以下の工程を含む、遺伝子組換えエカリンの製造方法：
1)プロモーターの下流にプロエカリンをコードする遺伝子を組み込んだ発現ベクターにより形質転換された微生物または動物細胞からなる形質転換体を培養し、培養液または形質転換体中に遺伝子組換えプロエカリンを生成蓄積せしめこれを採取する工程、
2) 工程 1 ）で採取した遺伝子組換えプロエカリンを pH5.0 の条件下において陽イオン交換クロマトグラフィーに供して遺伝子組換えプロエカリンを遺伝子組換えエカリンに活性化する工程、
3) 工程 2) で得た遺伝子組換えエカリンを pH9.0 の条件下において陽イオン交換クロマトグラフィーに供して遺伝子組換えエカリンを精製する工程、ついで
4) 工程 3) で精製した遺伝子組換えエカリンをゲル濾過クロマトグラフィーに供して遺伝子組換えエカリンを含む溶液から夾雑物を除く工程。

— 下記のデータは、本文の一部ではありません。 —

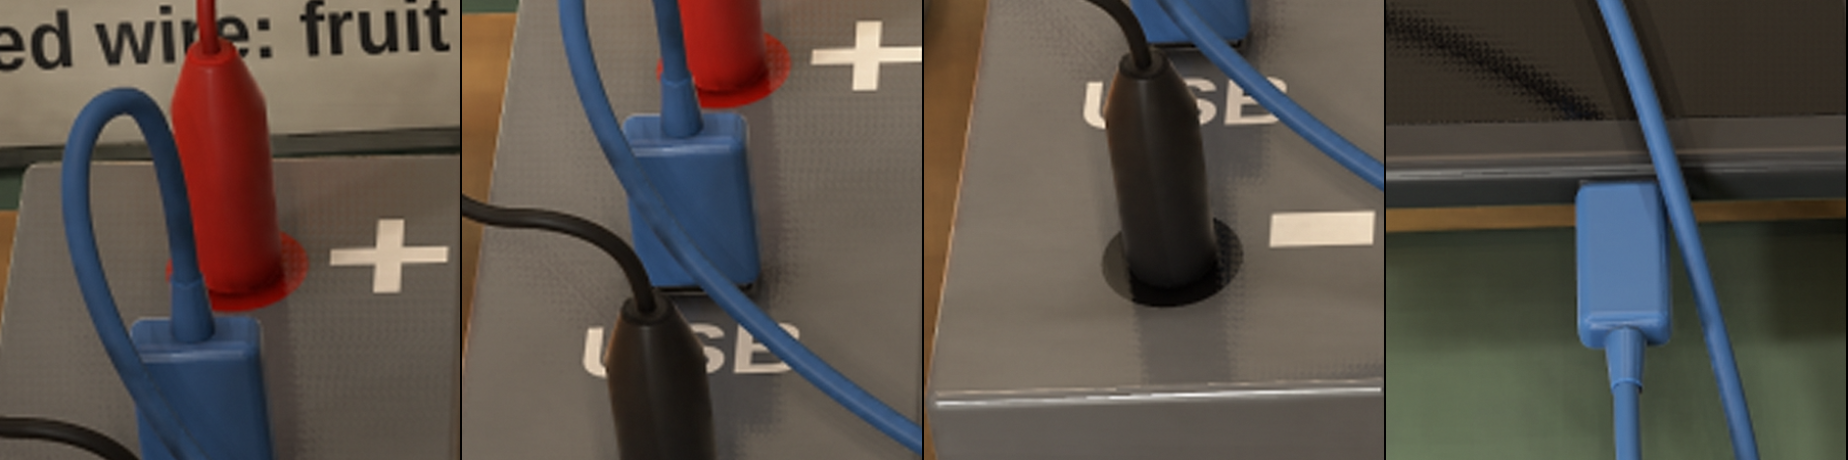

プロモーターが、ＳＶ４０初期プロモーター、ＳＶ４０後期プロモーター、サイトメガロウイルスプロモーター及びニワトリβ−アクチンプロモーターより選択される請求項１記載の遺伝子組換えエカリンの製造方法。
プロモーターがニワトリβ−アクチンプロモーターである請求項２記載の遺伝子組換えエカリンの製造方法。
発現ベクターが、プロエカリンをコードする遺伝子の上流にシグナル配列を有するものである請求項１から請求項３のいずれかに記載の遺伝子組換えエカリンの製造方法。

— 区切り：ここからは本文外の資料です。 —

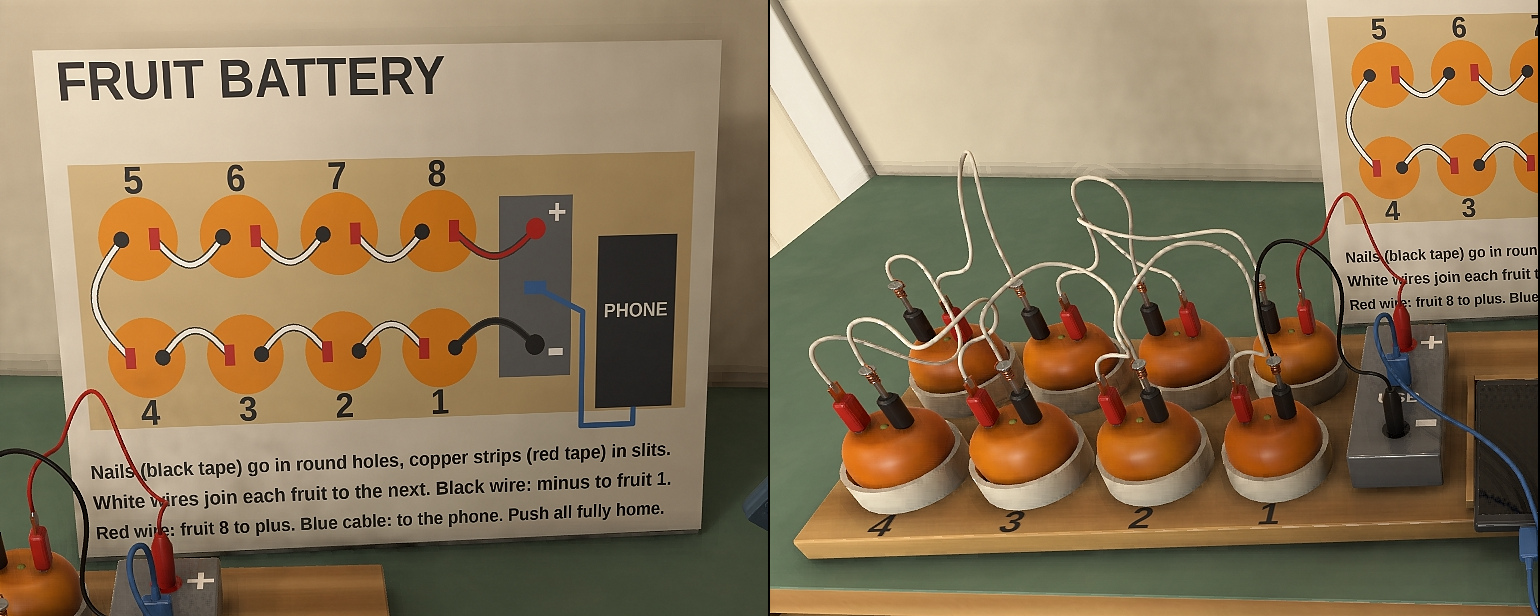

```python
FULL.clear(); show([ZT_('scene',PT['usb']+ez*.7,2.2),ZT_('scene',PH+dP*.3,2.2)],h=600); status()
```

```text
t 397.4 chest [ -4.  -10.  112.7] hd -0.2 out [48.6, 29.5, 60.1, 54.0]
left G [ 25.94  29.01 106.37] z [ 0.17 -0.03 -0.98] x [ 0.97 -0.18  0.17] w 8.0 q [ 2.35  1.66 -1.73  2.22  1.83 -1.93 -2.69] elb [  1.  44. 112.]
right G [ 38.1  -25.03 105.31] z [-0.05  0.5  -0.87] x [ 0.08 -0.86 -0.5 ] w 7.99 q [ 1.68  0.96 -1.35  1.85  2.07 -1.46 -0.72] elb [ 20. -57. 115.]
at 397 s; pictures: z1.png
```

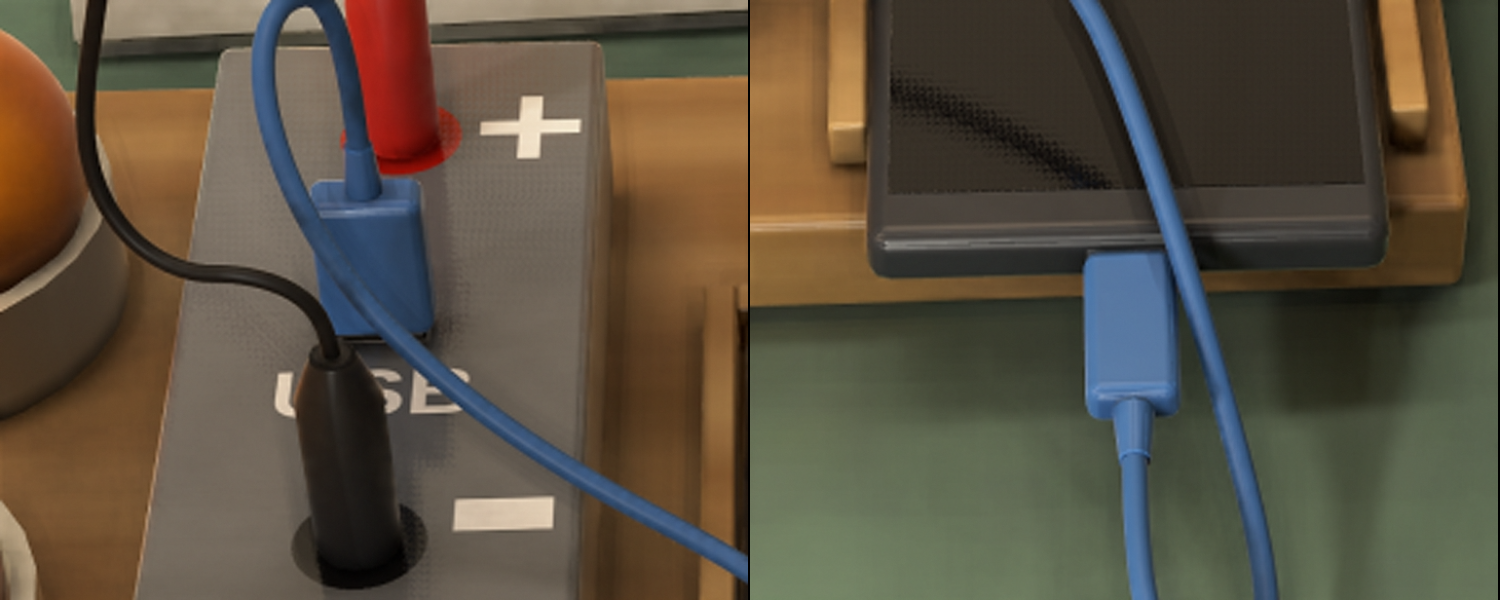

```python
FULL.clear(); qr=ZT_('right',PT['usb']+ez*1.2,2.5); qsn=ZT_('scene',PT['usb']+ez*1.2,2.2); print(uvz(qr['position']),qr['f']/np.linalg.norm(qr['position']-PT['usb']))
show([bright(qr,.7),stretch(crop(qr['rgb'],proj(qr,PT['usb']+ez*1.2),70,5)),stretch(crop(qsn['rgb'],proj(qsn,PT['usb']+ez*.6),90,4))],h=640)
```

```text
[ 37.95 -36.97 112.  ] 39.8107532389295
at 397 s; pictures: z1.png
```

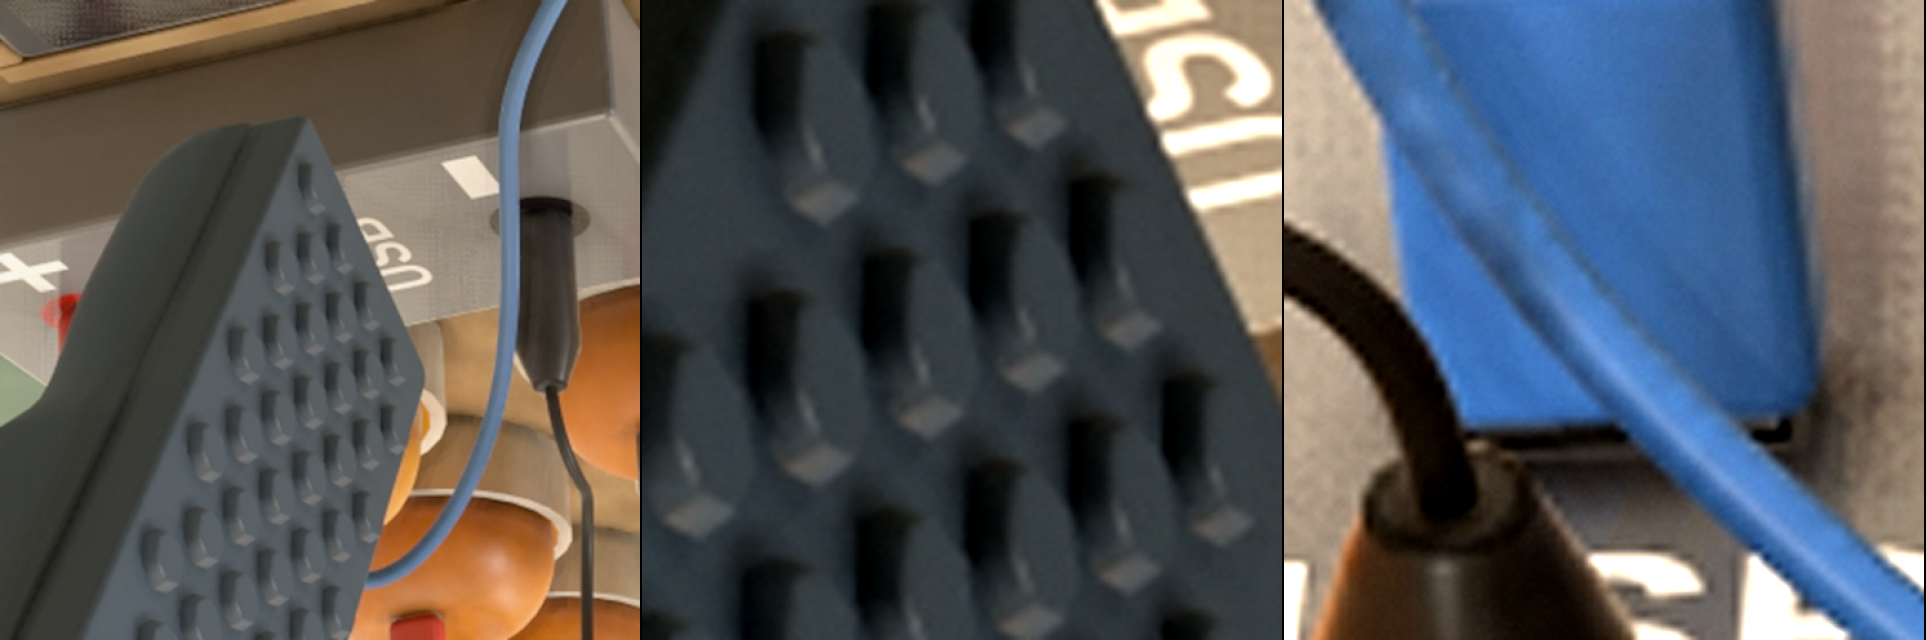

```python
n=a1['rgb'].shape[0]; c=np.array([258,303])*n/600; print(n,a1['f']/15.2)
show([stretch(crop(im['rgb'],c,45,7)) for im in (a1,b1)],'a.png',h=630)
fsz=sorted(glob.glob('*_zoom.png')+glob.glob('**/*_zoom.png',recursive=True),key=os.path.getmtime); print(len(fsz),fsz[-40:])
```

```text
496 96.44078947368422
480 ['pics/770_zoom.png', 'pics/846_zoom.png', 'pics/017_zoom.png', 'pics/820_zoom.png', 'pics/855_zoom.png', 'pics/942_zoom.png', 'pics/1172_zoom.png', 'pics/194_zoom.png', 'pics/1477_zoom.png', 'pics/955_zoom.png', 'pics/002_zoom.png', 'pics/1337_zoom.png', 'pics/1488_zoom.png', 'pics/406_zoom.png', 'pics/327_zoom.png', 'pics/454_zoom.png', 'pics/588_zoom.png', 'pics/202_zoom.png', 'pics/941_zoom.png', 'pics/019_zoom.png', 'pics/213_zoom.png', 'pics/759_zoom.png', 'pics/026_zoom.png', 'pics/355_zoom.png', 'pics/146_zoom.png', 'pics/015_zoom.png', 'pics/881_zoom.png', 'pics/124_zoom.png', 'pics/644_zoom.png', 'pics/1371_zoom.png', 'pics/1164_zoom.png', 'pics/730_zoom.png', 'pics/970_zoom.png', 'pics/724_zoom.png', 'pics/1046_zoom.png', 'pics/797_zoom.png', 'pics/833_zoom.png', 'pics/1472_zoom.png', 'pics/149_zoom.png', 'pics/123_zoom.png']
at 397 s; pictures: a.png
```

シグナル配列がｐｅｌＢシグナル、αfactorのシグナル、イムノグロブリンのシグナルＳＧ−１及びＣ２５のシグナルより選択される請求項４記載の遺伝子組換えエカリンの製造方法。
発現ベクターが、さらに遺伝子増幅遺伝子を有し、さらに形質転換体の培養を遺伝子増幅条件下に実施する請求項１から請求項５のいずれかに記載の遺伝子組換えエカリンの製造方法。
遺伝子増幅遺伝子が、ジヒドロ葉酸レダクターゼをコードする遺伝子である請求項６記載の遺伝子組換えエカリンの製造方法。
プロエカリンをコードする遺伝子が、配列番号１に記載のアミノ酸配列をコードする遺伝子断片である請求項１から請求項７のいずれかに記載の遺伝子組換えエカリンの製造方法。
プロエカリンをコードする遺伝子が、配列番号２に記載の塩基配列で示される遺伝子断片である請求項１から請求項８のいずれかに記載の遺伝子組換えエカリンの製造方法。
形質転換体がチャイニーズハムスター卵巣細胞(ＣＨＯ細胞)、マウスミエローマ細胞、ＢＨＫ２１細胞、２９３細胞またはＣＯＳ細胞より選択される動物細胞である、請求項１から請求項９のいずれかに記載の遺伝子組換えエカリンの製造方法。